Why Healthcare Culture is the Key to Transforming Today’s Care Delivery Models

What’s the Situation with Healthcare Culture?

Nurses are the backbone of the healthcare industry, in the sense that a hospital only stands as tall as its nurses. They are the frontline workers who work tirelessly to provide quality care to patients, too often sacrificing their own well-being in the process. It should come as little surprise that more and more nurses are deciding that working long hours, in high-stress situations, isn’t worth the pay and stress. 

The reality of the situation is that the current state of the nursing workforce and healthcare culture is not sustainable. The industry is facing a shortage of nurses due to various reasons, including burnout and dissatisfaction with the work. Without fundamental changes in the value employers place upon nurses and the “work” of nursing, the industry will continue to lose nurses, jeopardizing the quality, safety, availability, and affordability of patient care. 

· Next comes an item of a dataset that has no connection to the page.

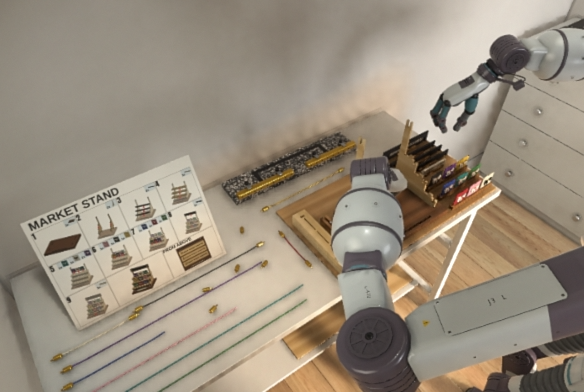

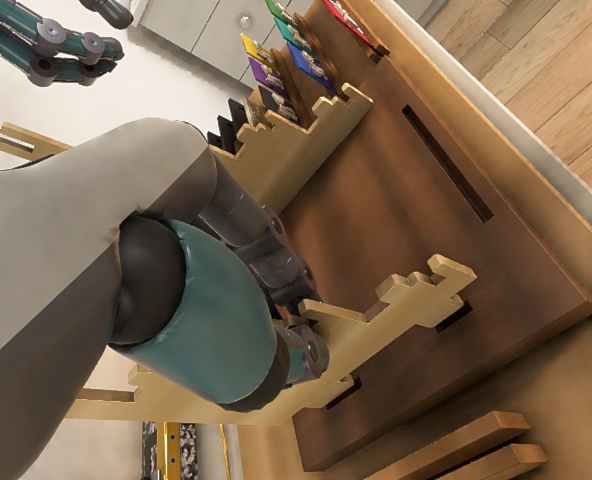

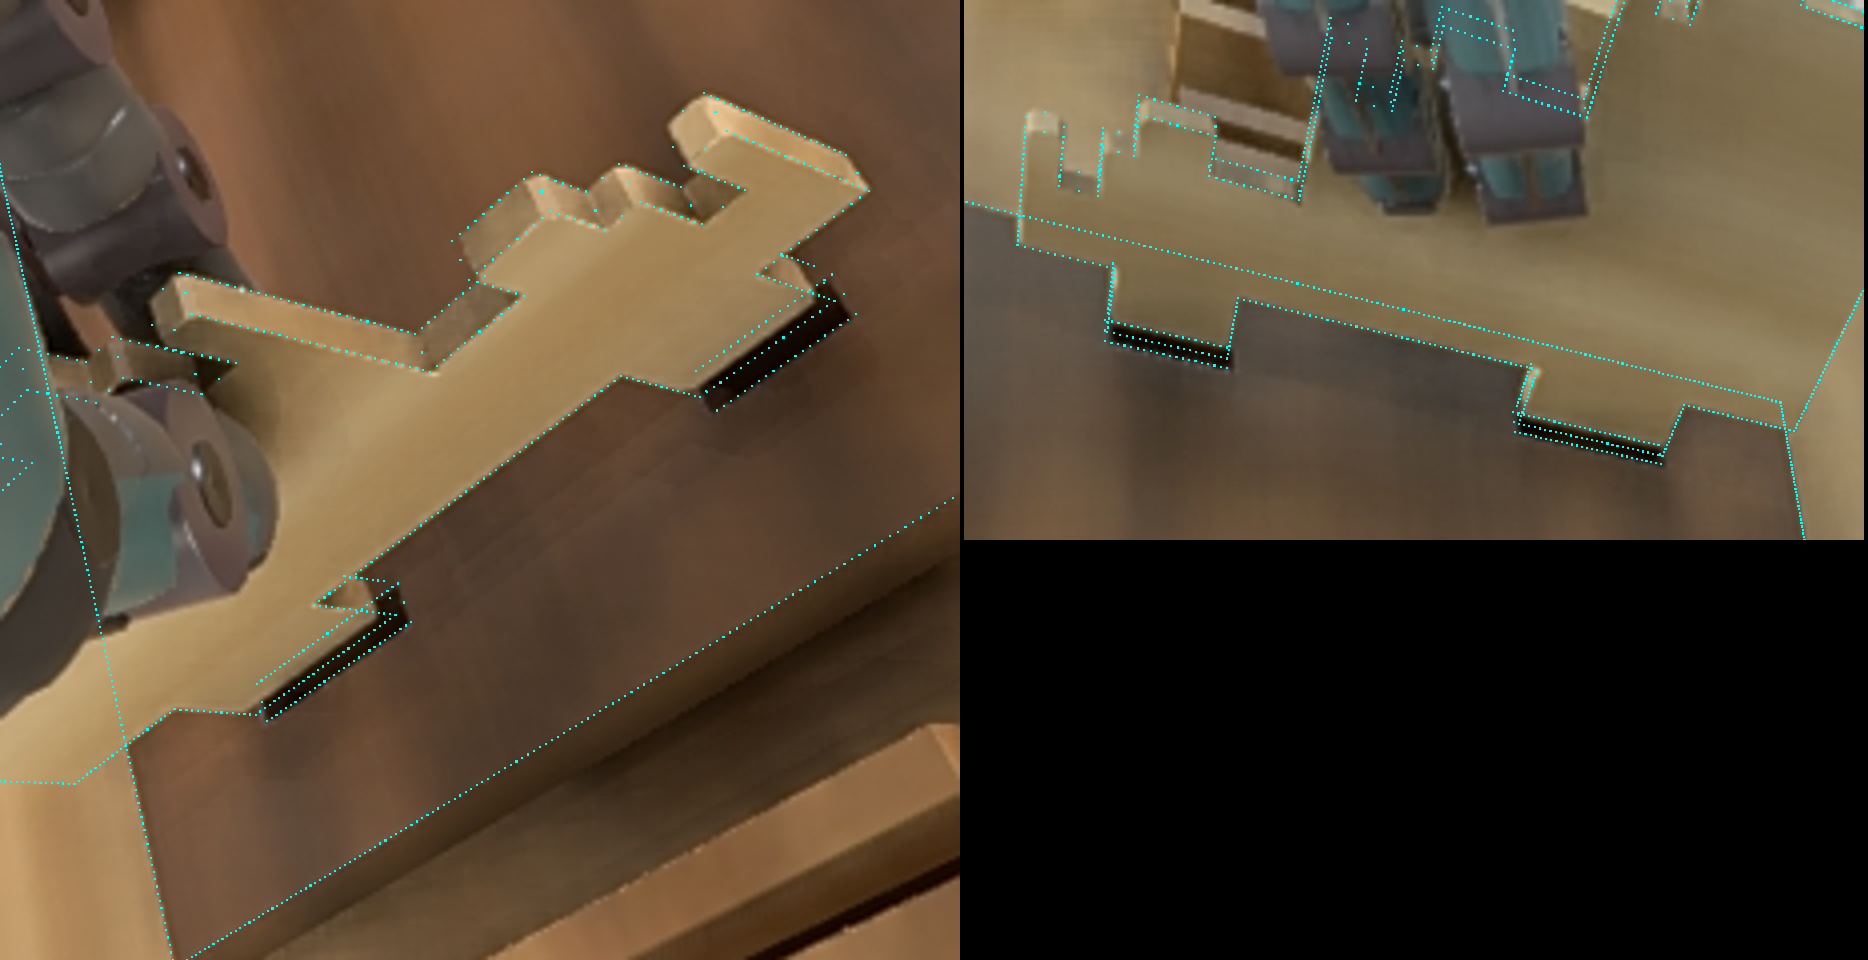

The Issue is Nurse Retention!

To be completely clear, the healthcare industry has been struggling to retain nurses for years, very few of the problems facing us now are new, just occurring on a larger scale than before due to the culture. The existing healthcare culture, high workload, long hours, and stressful work environment have resulted in many nurses burning out, and eventually asking themselves “Is what I’m getting paid worth this stress? Could they even pay me enough to stay?” Statistically the answer to this question has been “No” which leads to nurses not just quitting the hospital they work at, but leaving the profession entirely. 

Pandemic Panic Punishments!

In recent years, the COVID-19 pandemic exacerbated these problems, forcing an already shrinking pool of nurses into performing strenuous, but necessary, quarantine procedures. Throughout the pandemic nurses were not just dealing with the high amount of pandemic-panic that the public was, they were doing it while working long hours, dealing with intense emotional stress, and facing a much increased risk of infection. 

This has resulted in over 100,000 nurses leaving the profession or taking a leave of absence. The result is that turnover continues to compound creating a situation that has become untenable, and the healthcare industry needs to take urgent action to address these issues. 

Healthcare Culture is a Path Forward.

There is no one answer to these problems, and it will take multiple solutions to solve each of these problems. One of the most theoretically simple solutions is creating a culture that prioritizes the satisfaction of both staff and patients. This means creating a work environment that is safe, supportive, respectful, and empowering. 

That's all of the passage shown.